Published in 2024 under the title “At the Crossroads of Limits,” this exchange returns to the foundations of his approach — simultaneously experimental, theoretical, and positioned at the intersection of cultures, disciplines and registers of thought.
The interview addresses the tensions that traverse design practice today: between rationality and intuition, technological innovation and symbolic responsibility, material production and the construction of meaning.
Mahdi Naim develops a reflection on limits as spaces of transformation rather than fixed frontiers. He discusses how his research integrates psychology, perception, cultural dynamics and the symbolic dimensions of objects — and how these dimensions are not peripheral to industrial design, but constitute its deep structure.
Limits as Design Space
The notion of limits — technical, cultural, cognitive — is not a constraint to be overcome. It is a generative space. When a material reaches its structural limits, it reveals properties that normal use conceals. When a design method reaches its conceptual limits, it opens onto new questions that conventional approaches cannot even formulate.

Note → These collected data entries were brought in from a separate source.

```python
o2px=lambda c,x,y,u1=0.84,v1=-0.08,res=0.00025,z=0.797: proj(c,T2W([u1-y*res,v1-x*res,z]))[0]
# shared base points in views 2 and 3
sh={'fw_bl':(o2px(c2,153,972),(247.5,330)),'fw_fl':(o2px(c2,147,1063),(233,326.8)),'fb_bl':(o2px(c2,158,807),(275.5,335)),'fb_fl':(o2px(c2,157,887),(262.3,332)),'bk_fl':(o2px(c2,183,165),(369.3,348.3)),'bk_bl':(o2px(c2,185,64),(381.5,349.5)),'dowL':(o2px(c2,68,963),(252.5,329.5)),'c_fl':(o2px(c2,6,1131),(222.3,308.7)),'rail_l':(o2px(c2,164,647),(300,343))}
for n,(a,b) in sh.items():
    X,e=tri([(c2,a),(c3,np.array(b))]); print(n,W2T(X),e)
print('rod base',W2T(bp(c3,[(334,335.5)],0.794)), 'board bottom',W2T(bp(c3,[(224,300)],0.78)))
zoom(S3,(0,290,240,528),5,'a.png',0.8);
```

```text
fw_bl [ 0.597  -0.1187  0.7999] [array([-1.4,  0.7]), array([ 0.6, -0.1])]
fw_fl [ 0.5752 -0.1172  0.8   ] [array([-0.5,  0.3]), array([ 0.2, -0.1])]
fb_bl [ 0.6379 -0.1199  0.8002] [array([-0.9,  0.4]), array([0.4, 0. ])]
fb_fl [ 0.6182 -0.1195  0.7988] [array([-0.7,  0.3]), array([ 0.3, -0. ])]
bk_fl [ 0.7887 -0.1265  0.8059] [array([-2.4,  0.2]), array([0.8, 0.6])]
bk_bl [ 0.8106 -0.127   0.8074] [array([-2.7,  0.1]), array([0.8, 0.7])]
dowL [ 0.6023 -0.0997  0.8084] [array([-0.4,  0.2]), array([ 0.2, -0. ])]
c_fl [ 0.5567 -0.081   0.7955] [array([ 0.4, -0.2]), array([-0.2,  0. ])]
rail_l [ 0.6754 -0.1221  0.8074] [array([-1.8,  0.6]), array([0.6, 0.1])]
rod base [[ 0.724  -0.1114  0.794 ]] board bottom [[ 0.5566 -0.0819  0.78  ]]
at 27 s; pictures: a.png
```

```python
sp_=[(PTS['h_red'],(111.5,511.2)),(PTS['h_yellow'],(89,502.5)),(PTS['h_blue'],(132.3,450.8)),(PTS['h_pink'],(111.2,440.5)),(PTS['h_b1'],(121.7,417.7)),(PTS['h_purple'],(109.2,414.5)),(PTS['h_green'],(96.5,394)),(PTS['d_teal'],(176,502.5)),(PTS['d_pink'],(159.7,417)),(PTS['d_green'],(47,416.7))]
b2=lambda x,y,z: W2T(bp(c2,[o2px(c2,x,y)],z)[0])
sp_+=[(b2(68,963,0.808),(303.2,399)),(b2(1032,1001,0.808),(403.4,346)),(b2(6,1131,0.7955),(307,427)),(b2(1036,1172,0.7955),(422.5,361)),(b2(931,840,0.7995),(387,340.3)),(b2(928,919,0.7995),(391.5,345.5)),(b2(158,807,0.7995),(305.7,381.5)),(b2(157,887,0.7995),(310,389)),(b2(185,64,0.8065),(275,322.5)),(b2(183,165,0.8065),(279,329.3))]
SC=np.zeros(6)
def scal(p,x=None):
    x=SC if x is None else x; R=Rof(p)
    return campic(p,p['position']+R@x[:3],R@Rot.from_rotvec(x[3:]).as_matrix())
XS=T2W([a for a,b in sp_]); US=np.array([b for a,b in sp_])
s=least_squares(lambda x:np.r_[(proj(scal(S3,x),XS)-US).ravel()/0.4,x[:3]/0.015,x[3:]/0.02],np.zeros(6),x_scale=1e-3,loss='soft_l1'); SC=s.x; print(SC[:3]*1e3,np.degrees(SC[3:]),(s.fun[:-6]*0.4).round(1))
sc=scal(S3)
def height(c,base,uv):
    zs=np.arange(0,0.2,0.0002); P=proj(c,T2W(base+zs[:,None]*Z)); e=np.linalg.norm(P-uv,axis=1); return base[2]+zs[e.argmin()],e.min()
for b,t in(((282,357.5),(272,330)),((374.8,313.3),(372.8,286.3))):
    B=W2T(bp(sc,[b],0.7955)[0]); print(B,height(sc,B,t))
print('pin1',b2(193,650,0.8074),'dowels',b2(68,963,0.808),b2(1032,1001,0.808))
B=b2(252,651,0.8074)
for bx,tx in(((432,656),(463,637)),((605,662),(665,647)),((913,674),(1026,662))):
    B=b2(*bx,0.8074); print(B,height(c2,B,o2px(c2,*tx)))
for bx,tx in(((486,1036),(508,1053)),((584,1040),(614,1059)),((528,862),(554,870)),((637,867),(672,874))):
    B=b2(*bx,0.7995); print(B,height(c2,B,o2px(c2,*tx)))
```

This is what the “Limit / No Limit” conference explored: what happens at the edges of design? What becomes possible — or impossible — when we push against the boundaries of what is known, expected, normalized?
Design at the Intersection of Cultures and Disciplines
One of the recurring themes in the interview is the question of designing from a position that is simultaneously rooted and transversal. Mahdi Naim works from Morocco, with Moroccan craft traditions, for international markets. This position is not a contradiction. It is a creative resource — provided one resists the temptation to collapse the tension into comfortable cultural fusion or strategic exoticism.
Working at the crossroads means maintaining the tension, not resolving it. It means being precise about what you bring from each tradition, what you adapt, what you leave intact. This precision is the opposite of eclecticism.
Interview published in A+E Magazine, 2024, following the international conference “Limit / No Limit” — ART DESIGN Recherche, Paris.